NWF Certified Wildlife Habitats Coming to a College Near You!

National Wildlife Federation’s Garden for Wildlife program has been helping individuals and communities certify their wildlife habitats and take action on behalf of wildlife since 1973. The program engages homeowners, businesses, schools, colleges, churches, parks and other groups that are committed to making their communities wildlife friendly. Currently there are more than 170,000 certified habitats nationwide, Wildlife habitats are important to year-round wildlife residents including the Cardinal in Virginia, as well as species that migrate, such as the Monarch butterfly that flies to Mexico in the fall each year. Wildlife habitats not only provide homes for wildlife, but provide a great space for people to enjoy the outdoors and learn about native plants and animals. According to NWF’s Garden for Wildlife program, there are four basic elements required to be certified:

  • Food: Native plants provide wildlife with nectar, seeds and barriers used by an exciting variety of wildlife, and feeders can supplement natural food sources.
  • Water: All animals (including humans) need water to survive and some need it for bathing or breeding as well.
  • Places to Raise Young: Wildlife need space habitat for bearing and raising young.
  • Cover: Wildlife need places to find shelter from bad weather and predators.

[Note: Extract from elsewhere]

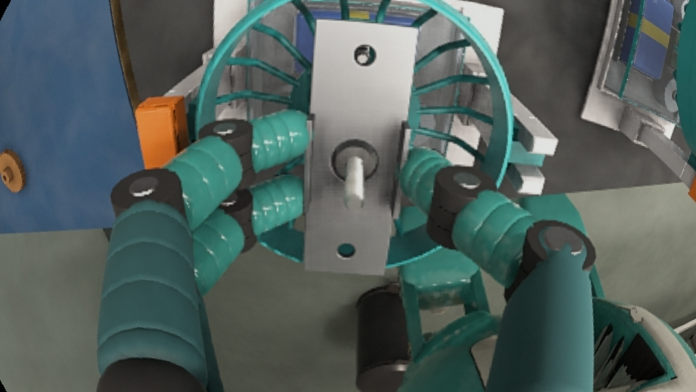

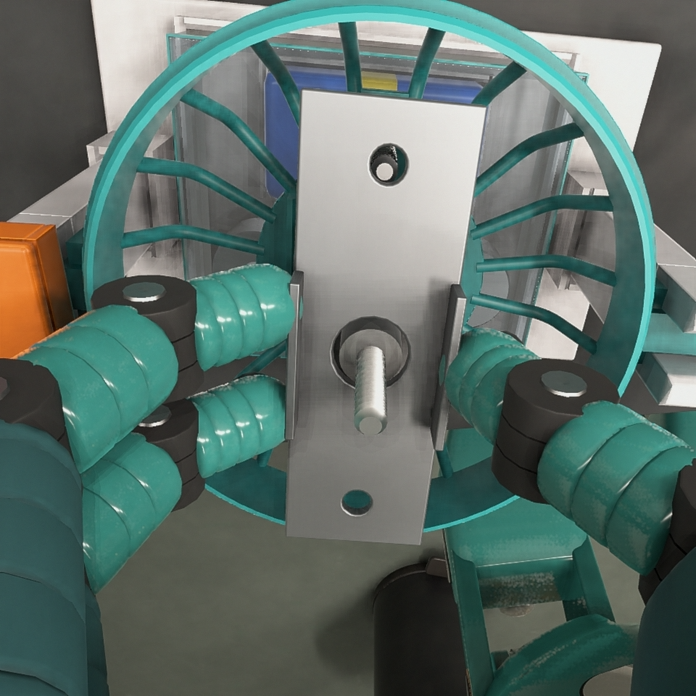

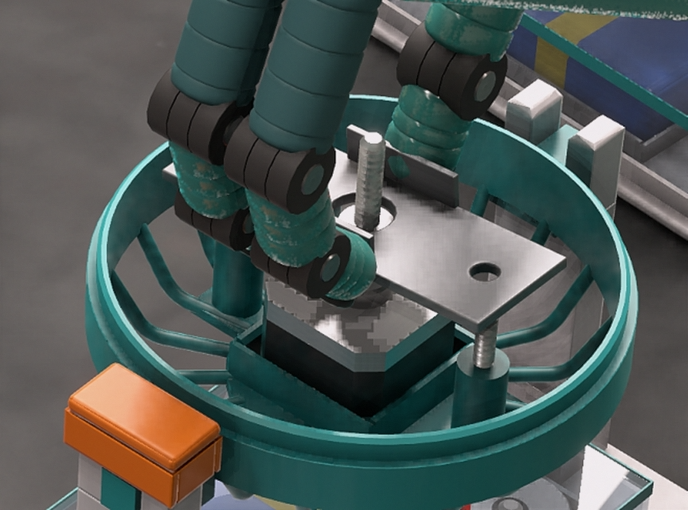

Doane Wildlife and Conservation Organization/Sarah Genrich photographer
Doane Wildlife and Conservation Organization/Sarah Genrich photographer
Several hundred colleges and universities in the U.S. have certified their campus wildlife habitats—gardens, forests, wetlands, and more—through National Wildlife Federation. In March 2009, Doane College Crete campus in Nebraska, also known as the Osterhout Arboretum, was recognized by NWF for its beauty and attention to native species as a certified wildlife habitat. The designation recognizes the 300 acre, 137 year old campus, for creating wildlife havens.

Osterhout is the home to more than 160 species of trees and shrubs, including 100-year-old groves of pine, ash, pin oak and catalpa trees. The arboretum has a variety of flowering bushes and plants, ponds, an outdoor amphitheater, a natural spring, fountains, bridges, prairie areas, wetlands and fitness and nature trails – many great features that benefit all creatures, including humans.

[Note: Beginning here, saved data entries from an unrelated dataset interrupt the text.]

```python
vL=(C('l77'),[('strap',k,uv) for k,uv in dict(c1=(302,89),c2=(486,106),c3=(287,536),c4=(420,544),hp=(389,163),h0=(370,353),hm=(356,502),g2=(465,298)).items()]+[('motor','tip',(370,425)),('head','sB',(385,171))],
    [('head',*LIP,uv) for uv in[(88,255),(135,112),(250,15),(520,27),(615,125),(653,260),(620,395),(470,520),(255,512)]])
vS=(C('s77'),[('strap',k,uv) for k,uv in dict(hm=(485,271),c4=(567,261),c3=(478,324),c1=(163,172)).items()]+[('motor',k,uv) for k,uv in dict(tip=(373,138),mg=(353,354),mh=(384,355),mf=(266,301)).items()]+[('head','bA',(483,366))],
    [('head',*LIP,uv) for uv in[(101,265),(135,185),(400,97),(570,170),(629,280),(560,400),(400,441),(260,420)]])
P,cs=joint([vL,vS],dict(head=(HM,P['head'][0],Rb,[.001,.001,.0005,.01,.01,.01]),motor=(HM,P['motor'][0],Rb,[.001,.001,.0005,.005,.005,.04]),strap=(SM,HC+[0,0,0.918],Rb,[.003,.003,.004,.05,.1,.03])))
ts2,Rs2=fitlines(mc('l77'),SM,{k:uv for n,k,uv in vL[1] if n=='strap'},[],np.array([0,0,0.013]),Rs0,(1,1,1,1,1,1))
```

Doane’s Wildlife and Conservation Organization student chapter took the initiative and applied for NWF certification. Other accolades for Doane include being the first college to become a member of the Nebraska Statewide Arboretum, and the first in the state to be designated as a Groundwater Guardian Green Site by the Groundwater Foundation – the school limits their use of chemicals on lawns, and also implements water conservation practices.

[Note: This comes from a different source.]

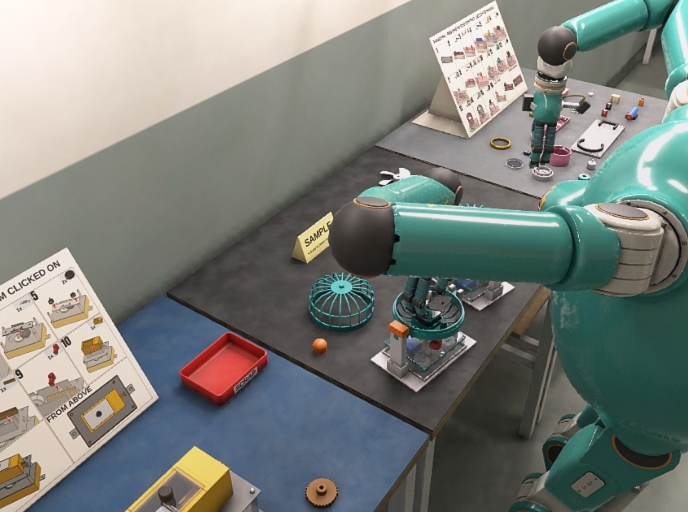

Doane’s Osterhout Arboretum became an officially registered arboretum in 1978. It is are currently listed in the Morton Register of Arboreta, a comprehensive list and database of currently more than 850 arboreta in the U.S. and internationally.  The Morton Arboretum has compiled the Morton Register as part of the ArbNet website identifying organizations that collect and display trees, shrubs, and other woody plants for the benefit of the public, science, and conservation.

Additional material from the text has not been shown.